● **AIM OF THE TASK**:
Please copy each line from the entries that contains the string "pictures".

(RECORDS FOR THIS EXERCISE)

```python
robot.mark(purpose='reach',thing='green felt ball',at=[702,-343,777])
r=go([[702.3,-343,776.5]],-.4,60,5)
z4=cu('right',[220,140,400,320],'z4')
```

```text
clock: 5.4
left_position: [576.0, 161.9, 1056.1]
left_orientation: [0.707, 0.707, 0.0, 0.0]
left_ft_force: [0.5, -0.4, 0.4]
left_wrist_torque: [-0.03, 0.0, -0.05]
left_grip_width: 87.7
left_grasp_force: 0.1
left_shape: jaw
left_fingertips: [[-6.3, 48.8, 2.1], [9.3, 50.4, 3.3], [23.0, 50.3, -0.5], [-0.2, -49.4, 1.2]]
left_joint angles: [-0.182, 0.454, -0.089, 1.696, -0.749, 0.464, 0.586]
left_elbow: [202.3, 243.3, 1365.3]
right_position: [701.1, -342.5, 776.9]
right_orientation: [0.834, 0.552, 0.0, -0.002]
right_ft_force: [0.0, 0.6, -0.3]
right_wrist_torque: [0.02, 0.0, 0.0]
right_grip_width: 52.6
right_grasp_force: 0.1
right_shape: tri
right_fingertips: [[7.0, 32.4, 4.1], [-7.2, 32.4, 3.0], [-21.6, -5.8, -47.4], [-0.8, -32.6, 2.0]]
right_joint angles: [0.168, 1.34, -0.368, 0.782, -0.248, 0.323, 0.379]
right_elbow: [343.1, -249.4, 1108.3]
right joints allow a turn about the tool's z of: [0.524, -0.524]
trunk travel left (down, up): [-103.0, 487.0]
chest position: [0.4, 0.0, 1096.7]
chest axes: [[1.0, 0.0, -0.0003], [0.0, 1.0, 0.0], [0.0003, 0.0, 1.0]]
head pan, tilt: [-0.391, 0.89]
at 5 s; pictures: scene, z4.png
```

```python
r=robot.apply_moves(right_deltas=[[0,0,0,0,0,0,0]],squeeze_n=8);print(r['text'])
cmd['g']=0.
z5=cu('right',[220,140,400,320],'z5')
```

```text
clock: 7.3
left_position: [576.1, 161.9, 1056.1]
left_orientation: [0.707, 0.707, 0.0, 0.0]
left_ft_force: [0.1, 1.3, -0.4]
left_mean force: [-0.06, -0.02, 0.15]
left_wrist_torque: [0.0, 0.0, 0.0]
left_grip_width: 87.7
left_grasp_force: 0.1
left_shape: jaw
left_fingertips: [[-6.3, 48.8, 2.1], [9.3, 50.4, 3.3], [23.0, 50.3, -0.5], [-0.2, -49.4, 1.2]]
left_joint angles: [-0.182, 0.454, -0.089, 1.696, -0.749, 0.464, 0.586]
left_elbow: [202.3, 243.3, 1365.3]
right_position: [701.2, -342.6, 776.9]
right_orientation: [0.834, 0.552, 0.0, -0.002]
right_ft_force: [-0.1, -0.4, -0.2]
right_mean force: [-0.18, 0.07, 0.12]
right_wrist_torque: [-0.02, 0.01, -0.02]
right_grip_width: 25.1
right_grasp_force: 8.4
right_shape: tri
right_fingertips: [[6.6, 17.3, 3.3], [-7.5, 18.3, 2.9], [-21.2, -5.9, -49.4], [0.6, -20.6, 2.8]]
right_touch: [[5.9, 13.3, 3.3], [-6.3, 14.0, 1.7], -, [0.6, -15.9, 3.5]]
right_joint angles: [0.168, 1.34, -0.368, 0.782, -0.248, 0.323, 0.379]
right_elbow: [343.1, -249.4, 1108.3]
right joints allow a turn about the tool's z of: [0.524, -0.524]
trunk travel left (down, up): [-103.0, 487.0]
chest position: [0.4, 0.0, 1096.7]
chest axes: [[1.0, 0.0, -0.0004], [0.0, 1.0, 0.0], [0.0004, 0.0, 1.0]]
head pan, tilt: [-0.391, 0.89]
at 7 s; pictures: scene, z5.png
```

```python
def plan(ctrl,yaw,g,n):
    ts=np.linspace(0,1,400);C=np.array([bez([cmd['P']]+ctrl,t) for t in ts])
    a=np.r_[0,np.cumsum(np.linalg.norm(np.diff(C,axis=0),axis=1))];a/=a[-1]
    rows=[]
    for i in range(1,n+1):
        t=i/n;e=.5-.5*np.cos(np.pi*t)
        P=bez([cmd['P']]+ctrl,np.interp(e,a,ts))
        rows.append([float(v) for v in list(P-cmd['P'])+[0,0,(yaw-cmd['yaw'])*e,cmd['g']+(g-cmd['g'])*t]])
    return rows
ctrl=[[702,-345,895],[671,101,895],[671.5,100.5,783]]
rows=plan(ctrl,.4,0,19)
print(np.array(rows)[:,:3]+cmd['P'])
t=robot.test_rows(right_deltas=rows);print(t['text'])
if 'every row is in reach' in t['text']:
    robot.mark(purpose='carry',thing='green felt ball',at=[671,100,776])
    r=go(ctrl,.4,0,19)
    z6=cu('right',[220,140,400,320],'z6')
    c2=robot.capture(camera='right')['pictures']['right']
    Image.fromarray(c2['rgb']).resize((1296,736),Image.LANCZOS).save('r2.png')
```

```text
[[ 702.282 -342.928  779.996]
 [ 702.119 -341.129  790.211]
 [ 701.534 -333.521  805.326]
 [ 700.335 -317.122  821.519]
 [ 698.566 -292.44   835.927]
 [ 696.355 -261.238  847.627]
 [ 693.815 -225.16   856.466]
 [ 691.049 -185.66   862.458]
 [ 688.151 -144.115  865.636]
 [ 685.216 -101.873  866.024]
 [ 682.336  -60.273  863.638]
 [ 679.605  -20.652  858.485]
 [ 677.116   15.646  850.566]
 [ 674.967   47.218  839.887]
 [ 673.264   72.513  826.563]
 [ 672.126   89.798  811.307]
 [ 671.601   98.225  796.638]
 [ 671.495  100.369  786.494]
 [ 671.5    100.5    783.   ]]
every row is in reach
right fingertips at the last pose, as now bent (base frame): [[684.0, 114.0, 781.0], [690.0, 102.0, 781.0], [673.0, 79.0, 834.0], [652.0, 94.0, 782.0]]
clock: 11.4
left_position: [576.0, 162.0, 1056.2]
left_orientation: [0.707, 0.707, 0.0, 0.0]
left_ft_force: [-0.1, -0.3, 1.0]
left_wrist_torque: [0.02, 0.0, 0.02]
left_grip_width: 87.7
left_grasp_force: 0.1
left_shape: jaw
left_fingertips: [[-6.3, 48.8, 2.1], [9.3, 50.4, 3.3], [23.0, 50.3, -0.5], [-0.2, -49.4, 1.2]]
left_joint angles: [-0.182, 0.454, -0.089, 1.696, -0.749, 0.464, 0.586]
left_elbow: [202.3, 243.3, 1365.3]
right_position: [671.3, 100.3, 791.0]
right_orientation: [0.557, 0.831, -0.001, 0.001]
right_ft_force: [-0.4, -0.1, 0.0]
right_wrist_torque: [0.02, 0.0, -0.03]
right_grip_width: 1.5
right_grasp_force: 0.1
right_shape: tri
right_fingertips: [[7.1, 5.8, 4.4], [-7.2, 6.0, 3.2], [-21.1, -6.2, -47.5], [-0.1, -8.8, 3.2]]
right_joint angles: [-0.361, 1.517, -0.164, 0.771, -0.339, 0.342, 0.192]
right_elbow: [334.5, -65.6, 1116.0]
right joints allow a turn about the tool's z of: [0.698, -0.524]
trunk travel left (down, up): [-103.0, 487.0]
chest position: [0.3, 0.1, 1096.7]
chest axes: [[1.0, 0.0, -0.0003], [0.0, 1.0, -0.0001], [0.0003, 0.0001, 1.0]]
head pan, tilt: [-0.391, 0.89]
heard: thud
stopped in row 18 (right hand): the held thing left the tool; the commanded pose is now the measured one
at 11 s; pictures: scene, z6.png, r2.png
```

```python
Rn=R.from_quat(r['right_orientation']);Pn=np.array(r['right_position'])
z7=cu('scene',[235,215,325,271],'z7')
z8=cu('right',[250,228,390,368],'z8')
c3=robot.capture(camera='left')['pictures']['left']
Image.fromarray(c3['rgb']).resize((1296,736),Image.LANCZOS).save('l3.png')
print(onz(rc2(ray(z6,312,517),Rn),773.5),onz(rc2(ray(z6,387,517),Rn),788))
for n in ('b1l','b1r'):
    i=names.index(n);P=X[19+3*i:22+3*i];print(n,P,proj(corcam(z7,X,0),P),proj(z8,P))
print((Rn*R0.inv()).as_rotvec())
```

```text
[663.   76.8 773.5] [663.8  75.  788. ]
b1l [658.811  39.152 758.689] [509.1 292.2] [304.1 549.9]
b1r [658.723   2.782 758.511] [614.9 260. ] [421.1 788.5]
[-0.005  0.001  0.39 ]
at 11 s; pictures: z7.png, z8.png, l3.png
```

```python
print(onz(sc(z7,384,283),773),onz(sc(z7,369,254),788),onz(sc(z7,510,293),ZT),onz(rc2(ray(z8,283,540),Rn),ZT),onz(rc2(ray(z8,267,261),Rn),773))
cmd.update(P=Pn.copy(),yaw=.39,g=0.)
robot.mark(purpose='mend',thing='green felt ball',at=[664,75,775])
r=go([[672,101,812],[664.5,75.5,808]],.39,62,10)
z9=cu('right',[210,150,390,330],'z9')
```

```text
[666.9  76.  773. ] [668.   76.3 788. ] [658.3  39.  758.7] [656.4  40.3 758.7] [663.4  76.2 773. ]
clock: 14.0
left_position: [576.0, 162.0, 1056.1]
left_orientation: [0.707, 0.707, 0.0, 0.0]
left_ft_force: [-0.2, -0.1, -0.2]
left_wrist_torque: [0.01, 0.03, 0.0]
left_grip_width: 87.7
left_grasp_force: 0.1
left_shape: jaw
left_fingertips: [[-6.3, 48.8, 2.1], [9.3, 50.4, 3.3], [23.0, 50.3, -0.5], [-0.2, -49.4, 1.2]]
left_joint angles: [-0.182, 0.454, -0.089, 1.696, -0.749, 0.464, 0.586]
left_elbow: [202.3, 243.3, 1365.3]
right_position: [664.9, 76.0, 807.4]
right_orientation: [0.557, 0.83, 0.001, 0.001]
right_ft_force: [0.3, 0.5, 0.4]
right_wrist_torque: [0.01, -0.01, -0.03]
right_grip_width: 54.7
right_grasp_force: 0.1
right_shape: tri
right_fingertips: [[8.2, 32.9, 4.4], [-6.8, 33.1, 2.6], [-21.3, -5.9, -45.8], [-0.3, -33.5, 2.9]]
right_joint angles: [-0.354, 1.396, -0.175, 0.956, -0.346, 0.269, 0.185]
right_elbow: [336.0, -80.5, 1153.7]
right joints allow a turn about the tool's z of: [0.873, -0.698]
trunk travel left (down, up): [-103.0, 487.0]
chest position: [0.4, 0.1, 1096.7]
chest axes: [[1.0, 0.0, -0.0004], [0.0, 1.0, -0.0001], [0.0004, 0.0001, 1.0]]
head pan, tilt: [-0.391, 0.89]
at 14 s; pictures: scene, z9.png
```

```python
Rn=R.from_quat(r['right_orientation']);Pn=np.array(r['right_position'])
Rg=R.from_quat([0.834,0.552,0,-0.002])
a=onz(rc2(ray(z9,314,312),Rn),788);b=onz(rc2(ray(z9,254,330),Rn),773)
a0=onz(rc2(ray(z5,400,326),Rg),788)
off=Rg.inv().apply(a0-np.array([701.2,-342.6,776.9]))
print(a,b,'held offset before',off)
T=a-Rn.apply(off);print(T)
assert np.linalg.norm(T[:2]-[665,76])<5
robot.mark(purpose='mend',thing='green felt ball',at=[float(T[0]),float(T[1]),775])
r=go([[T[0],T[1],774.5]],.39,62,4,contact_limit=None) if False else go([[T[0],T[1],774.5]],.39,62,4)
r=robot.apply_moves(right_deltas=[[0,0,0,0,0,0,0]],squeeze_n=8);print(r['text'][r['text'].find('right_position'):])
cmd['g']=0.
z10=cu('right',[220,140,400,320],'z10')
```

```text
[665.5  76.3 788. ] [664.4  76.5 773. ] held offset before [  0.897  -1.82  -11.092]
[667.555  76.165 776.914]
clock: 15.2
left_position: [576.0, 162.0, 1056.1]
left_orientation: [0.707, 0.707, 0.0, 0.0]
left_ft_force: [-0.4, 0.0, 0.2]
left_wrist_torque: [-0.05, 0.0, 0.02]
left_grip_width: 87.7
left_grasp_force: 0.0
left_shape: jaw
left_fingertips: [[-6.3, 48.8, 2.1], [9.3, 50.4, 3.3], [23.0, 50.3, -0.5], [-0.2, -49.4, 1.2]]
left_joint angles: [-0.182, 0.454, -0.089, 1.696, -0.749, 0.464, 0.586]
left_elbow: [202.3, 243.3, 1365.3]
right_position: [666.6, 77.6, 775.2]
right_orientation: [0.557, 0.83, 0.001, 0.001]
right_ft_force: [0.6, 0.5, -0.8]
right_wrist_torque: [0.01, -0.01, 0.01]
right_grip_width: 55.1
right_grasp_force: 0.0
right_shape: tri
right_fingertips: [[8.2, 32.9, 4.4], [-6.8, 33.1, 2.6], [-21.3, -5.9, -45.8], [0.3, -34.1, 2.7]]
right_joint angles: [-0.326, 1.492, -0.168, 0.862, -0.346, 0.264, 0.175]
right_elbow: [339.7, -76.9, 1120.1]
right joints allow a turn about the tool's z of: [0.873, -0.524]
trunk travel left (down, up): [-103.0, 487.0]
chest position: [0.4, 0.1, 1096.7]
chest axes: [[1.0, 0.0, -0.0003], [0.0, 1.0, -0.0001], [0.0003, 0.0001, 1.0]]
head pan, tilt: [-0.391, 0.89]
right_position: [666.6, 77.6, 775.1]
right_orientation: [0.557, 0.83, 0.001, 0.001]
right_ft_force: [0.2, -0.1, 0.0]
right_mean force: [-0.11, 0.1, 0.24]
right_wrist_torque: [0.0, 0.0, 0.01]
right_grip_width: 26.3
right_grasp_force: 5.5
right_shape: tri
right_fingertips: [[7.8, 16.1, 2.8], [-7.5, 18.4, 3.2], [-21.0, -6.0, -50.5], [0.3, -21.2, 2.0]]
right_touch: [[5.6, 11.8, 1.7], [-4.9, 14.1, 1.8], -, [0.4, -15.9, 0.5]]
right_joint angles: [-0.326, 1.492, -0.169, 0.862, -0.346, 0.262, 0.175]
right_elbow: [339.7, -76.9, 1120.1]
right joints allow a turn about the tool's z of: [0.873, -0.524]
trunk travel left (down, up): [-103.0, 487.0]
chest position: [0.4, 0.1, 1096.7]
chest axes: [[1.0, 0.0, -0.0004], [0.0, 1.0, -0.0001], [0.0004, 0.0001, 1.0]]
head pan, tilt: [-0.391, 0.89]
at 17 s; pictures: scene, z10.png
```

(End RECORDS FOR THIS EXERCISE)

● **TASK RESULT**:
at 5 s; pictures: scene, z4.png
at 7 s; pictures: scene, z5.png
    c2=robot.capture(camera='right')['pictures']['right']
at 11 s; pictures: scene, z6.png, r2.png
c3=robot.capture(camera='left')['pictures']['left']
at 11 s; pictures: z7.png, z8.png, l3.png
at 14 s; pictures: scene, z9.png
at 17 s; pictures: scene, z10.png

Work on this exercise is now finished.